Using image analysis software, or visual observation, determine which cell line expresses the most target protein. After immunoblotting a serial dilution of this cell line, open the exposure images using image analysis software. Use the rectangular selections tool to select the first lane of the gel.
Then go to analyze, gels, and select first lane. Repeat this process by moving the rectangular selections tool over to the next lane, and go to analyze, gels, and select next lane. Next, go to analyze, gels, and plot lanes.
Use the straight line tool to draw lines across the bases of each peak, to remove the background noise. Then use the wand tool to select each peak, and obtain the band intensity of each peak from the results window. Create a scatterplot of band intensity versus the amount of total protein loaded for each primary antibody using the densitometry output.
Then, use a line of best fit and visual observation to determine the location of the linear dynamic range of each antibody. Select a protein concentration that yields a band intensity within the linear range, and perform an immunoblot of all cell line lysates with that protein concentration, as demonstrated previously. Next, perform densitometry on the digital scans, selecting exposures that yield signals within the previously identified linear ranges for each antibody.
After this, calculate the ratio of target protein band intensity to loading control band intensity for each cell line. Finally, use statistical software to perform a Pearson correlation test between the values obtained from image analysis of the IF staining, and those obtained from immunoblotting.
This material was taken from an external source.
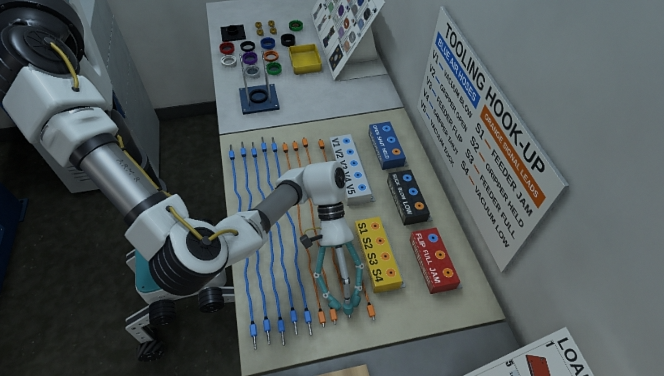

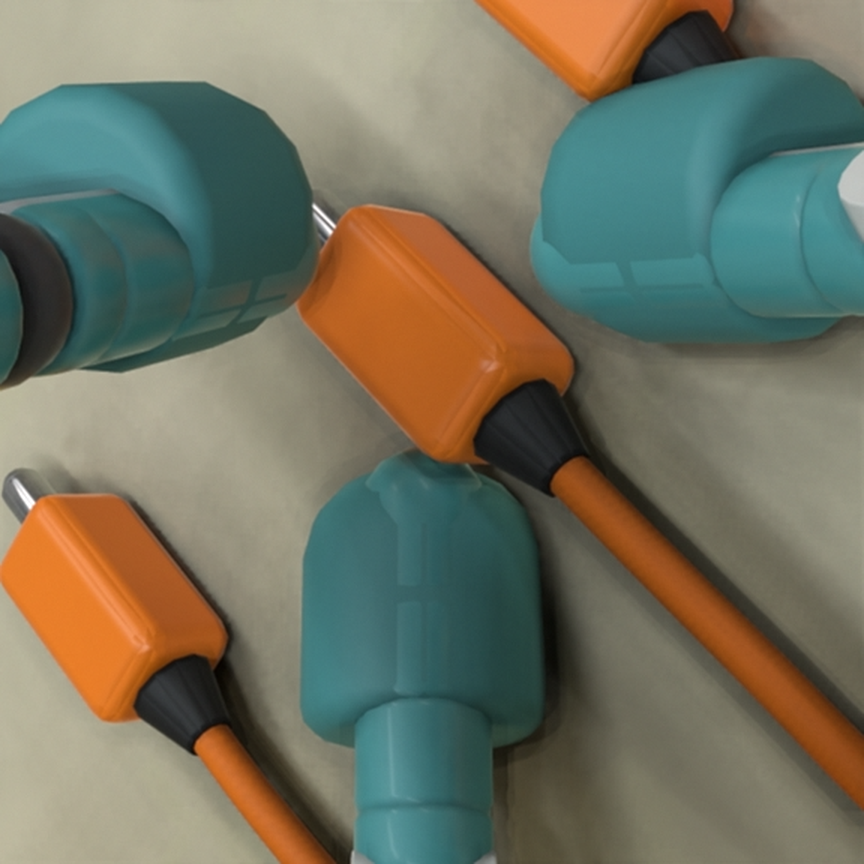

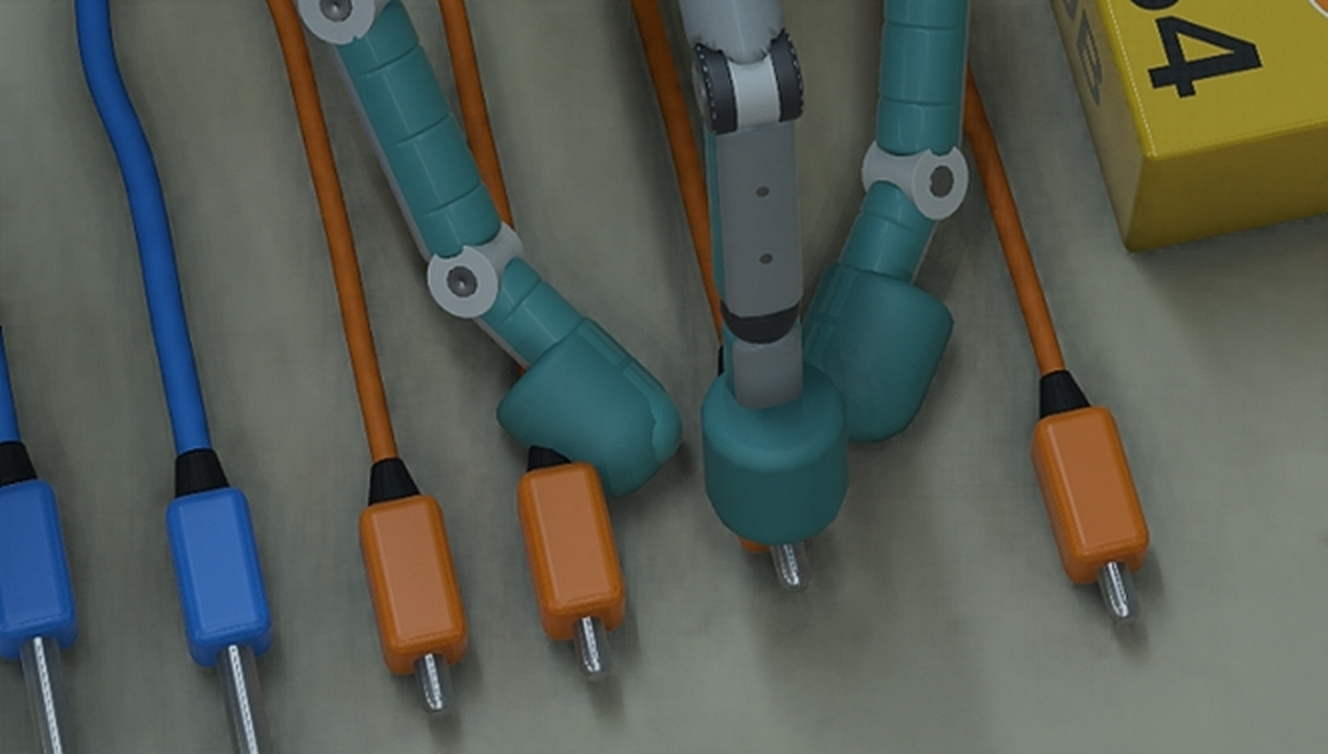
This protocol was used to confirm the ability of IF to determine the relative quantity of the anti-apoptotic protein Bcl-2.
Varying dilutions of the primary antibody were tested on human tonsil tissue with an immunohistology stainer. For this experiment, a one to 50 dilution was determined to be the optimal dilution that yielded a strong signal with little background noise. This dilution was used to stain the cell line TMA by immunofluorescence, and image analysis was used to quantify the cytoplasmic Cy5 signal attributed to Bcl-2.
Based upon the immunoblot for all the tested cell lines, Granta-519 had the greatest abundance of Bcl-2. An immunoblot of the serial dilution of Granta-519 lysate was then used to find the linear dynamic range of Bcl-2, and control protein GAPDH. The dynamic range for Bcl-2 in this assay ranged from a band intensity of nearly 0, to 7500 units.
The dynamic range for GAPDH ranged from 3000 to 6500 units. The immunoblot was repeated with exposures within that linear range. And the ratio of Bcl-2 to GAPDH was calculated for each cell line.
A Pearson correlation test demonstrated that the intensity ratios from immunoblotting were strongly and positively correlated with the intensity readings from quantitative IF.While attempting this procedure, it's important to remember to expose the final membrane for multiple time points, In order to find the optimal exposure where all of the bands are within their respective linear ranges. After validating the quantitative nature of the IF protocol, it can be modified for multiplex IF, in routinely processed tissue samples in order to answer clinical questions such as where a target protein is expressed.